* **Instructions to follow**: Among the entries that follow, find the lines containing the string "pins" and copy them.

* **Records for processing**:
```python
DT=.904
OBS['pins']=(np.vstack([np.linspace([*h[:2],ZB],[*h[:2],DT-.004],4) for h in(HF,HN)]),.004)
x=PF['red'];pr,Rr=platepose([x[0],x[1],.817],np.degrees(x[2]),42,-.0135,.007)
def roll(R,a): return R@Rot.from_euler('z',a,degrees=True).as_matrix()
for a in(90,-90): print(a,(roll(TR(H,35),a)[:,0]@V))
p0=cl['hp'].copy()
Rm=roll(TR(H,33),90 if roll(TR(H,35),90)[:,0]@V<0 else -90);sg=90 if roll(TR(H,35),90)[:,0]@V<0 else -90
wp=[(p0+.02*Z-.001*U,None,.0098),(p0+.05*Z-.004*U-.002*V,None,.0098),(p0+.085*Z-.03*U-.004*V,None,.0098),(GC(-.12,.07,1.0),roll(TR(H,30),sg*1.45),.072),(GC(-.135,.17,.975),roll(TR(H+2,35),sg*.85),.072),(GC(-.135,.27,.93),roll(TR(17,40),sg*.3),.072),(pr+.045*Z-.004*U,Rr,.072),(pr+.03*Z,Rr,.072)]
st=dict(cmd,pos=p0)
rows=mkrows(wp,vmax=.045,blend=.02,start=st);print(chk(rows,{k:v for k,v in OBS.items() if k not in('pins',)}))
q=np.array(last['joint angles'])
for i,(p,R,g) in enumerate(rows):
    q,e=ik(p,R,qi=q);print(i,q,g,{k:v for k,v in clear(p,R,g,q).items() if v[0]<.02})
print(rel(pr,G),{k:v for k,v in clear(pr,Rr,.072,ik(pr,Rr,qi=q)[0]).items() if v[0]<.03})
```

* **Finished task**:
OBS['pins']=(np.vstack([np.linspace([*h[:2],ZB],[*h[:2],DT-.004],4) for h in(HF,HN)]),.004)
rows=mkrows(wp,vmax=.045,blend=.02,start=st);print(chk(rows,{k:v for k,v in OBS.items() if k not in('pins',)}))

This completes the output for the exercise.